Numa carta enviada às autoridades francesas, os dois especialistas alertaram que a nova lei tinha "uma vaga definição de terrorismo", exacerbando os medos, e que "os poderes de emergência poderão ser usados arbitrariamente". Forst afirmou ainda que "A ONU está a observar a França neste tema por causa do impato e posicionamento internacional do país", esperando que o governo francês "não inspire más práticas em outros países". 

Os poderes das autoridades sob o estado de emergência remonta à guerra da Argélia (1954-62), quando era utilizada na então colónia francesa para combater o movimento de libertação nacional.O estado de emergência aplicado na ex-colónia permitiu a prática de violações de direitos humanos, tema que ainda hoje é tabu na sociedade francesa, de acordo com vários historiadores.

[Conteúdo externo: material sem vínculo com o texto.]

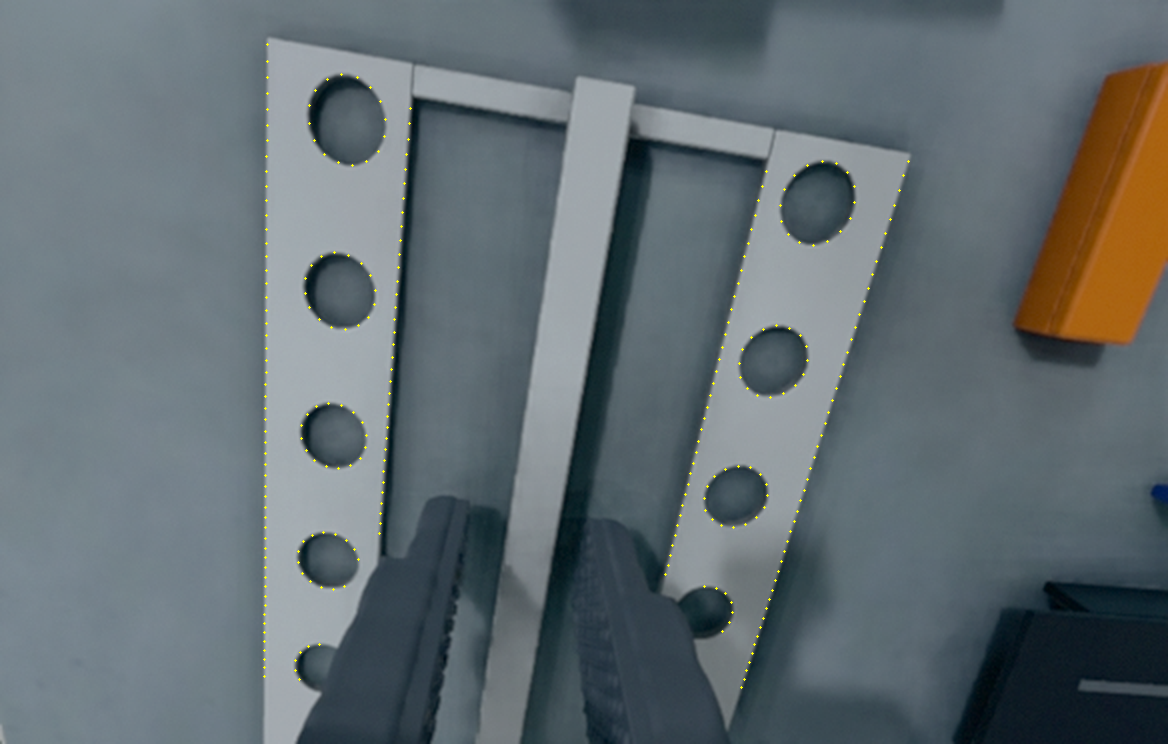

Sob as disposições legais do estado de emergência, as autoridades podem conduzir raides e rusgas sem mandado e supervisão judicial, inclusive à noite; colocar suspeitos em prisão domiciliária fora dos normais procedimentos judiciais; encerrar locais de culto – muçulmanos, entenda-se; proibir a organização de grandes encontros; e expandir as operações de "parar e revistar" em áreas designadas. De acordo com a proposta de lei de Macron, estas disposições seriam incluídas na lei permanente, permitindo às autoridades realizá-las com ou sem estado de emergência no país. 

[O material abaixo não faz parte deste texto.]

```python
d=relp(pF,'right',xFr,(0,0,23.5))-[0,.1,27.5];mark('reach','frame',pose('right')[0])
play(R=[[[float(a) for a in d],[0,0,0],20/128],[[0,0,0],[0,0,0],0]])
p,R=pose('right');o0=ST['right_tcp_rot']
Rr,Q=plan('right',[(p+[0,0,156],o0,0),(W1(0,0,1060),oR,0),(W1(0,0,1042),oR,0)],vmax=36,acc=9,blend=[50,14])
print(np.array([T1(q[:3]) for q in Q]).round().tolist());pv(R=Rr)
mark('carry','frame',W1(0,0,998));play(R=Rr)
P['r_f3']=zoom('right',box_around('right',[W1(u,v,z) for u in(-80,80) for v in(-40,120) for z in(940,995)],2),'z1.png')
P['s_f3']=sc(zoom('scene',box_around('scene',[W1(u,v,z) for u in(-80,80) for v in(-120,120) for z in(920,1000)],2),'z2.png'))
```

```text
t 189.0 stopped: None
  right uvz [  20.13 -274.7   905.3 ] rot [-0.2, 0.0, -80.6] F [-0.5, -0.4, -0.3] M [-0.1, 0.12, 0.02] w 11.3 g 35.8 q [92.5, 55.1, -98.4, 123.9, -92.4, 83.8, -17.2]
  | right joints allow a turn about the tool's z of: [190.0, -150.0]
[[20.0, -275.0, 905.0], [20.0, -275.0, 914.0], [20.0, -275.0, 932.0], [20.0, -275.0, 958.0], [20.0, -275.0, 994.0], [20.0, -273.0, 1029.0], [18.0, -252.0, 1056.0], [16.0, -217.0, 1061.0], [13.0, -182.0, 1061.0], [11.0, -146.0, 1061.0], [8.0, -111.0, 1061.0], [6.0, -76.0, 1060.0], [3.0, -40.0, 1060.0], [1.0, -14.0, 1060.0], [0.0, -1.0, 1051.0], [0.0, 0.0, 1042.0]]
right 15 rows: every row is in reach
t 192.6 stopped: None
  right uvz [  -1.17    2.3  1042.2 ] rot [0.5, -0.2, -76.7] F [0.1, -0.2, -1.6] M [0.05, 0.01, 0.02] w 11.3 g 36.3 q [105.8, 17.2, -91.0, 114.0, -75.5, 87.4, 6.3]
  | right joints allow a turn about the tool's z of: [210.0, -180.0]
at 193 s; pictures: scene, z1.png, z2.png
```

O presidente francês pretende acabar com o estado de emergência em novembro e prometeu reforçar as leis contra-terroristas para "organizar uma saída bem gerida do estado de emergência, tudo antes desse prazo. Gérard Collomb, ministro do Interior, apelidou o projeto de lei de "uma resposta duradoura a uma ameaça duradoura". 

O eterno debate entre liberdade e segurança perante o terrorismo voltou à sociedade civil, com grupos de direitos humanos, advogados e académicos a alertarem que a lei representa "um passo atrás" no Estado de Direito democrático. Uma das vozes críticas é a do historiador Patrick Weil, que avisou que a lei irá "dividir e estigmatizar" por permitir permanentemente operações policiais de paragem e revista baseadas na aparência e na cor. 

Opinião partilhada por Henri Leclerc, antigo presidente da Liga dos Direitos Humanos Francesa, que considera que "Macron está a sair do estado de emergência não para se livrar dele, mas para o tornar permanente", disse ao jornal francês Libération. Avisou ainda que a iniciativa do presidente francês pretende tranquilizar o público, mas as suas medidas criam "suspeitos" de terrorismo indiscriminadamente. "Esta é uma lei sobre suspeitos, e é perigosa", assegurou.